In the early 1970s, Sony and Hitachi launched UK colour televisions that cost less than £200. Domestic manufacturers attempted to compete, but were handicapped by outdated manufacturing techniques and an inflexible workforce. Pye found themselves with high stocks and low cash flow at a time of poor industrial relations, a low-growth economy and limited scope for reducing costs. The Pye group of companies was bought outright by Philips in 1976. The Lowestoft factory was subsequently sold to Sanyo and Philips moved the manufacture of Pye televisions to Singapore.

Prior to the manufacturing offshoring, the company produced a range of televisions branded 'Pye Chelsea'. The range were teak-clad with stainless steel 'feet'. The Chelsea range were popular with TV rental companies such as Radio Rentals, Rumbelows and Wigfalls. Maintenance of these sets continued well into the 1980s, with the northern rental chain Wigfalls being the last to withdraw them in 1988.

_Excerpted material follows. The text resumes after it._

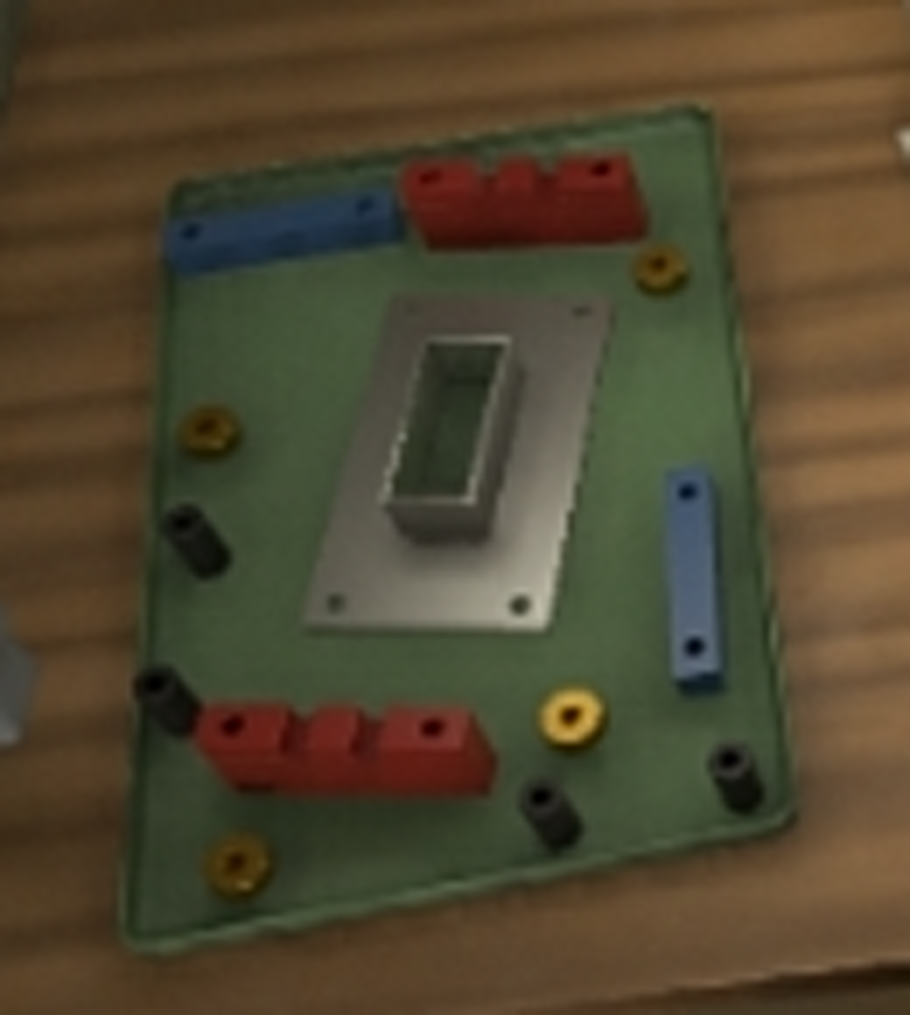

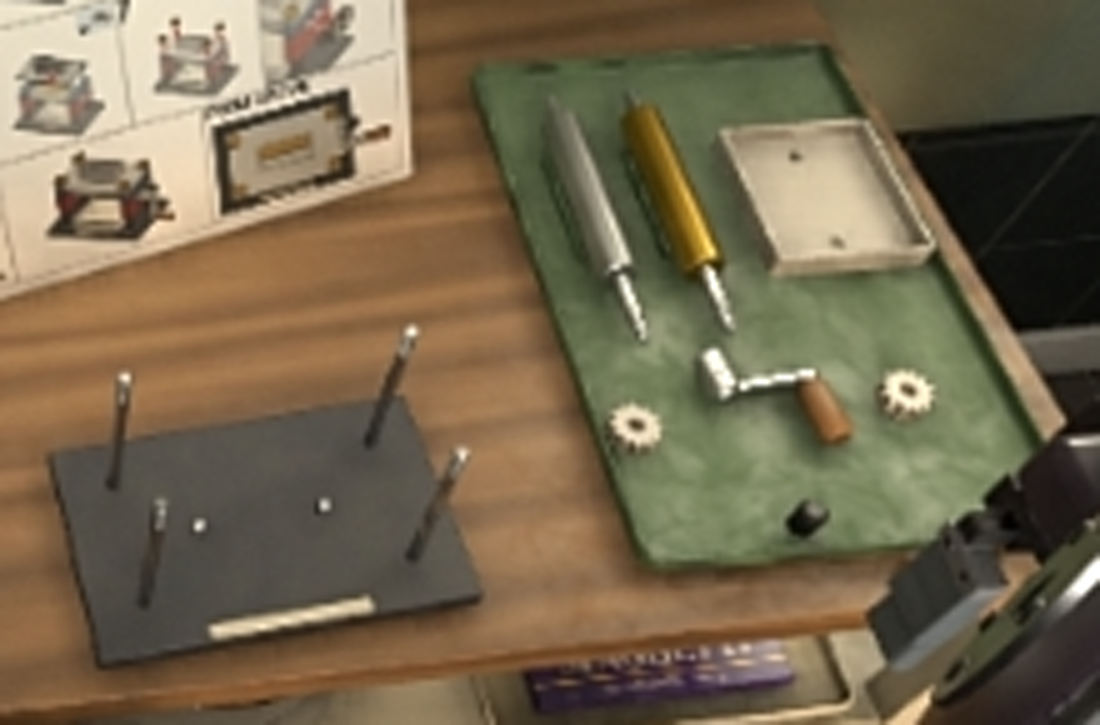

In 1979 Pye were implicated in an episode of Granada's World in Action in relation to the sale of UHF and VHF radios as well as telephone intercept equipment which was used by the Ugandan Public Safety Unit, the secret police of Idi Amin's rule responsible for killing perhaps several hundred thousand Ugandans. Pye had been supplying Uganda through Wilken Telecommunications, its East Africa distributor.

The Pye brand enjoyed a short-lived renaissance in audio equipment (known as music centres) during the 1970s, and in the late 1980s with televisions and Video 2000 video recorders. The brand later appeared on DVD recorders.

Since 2021, the Pye brand and symbol has been owned by manufacturer Alice Ltd.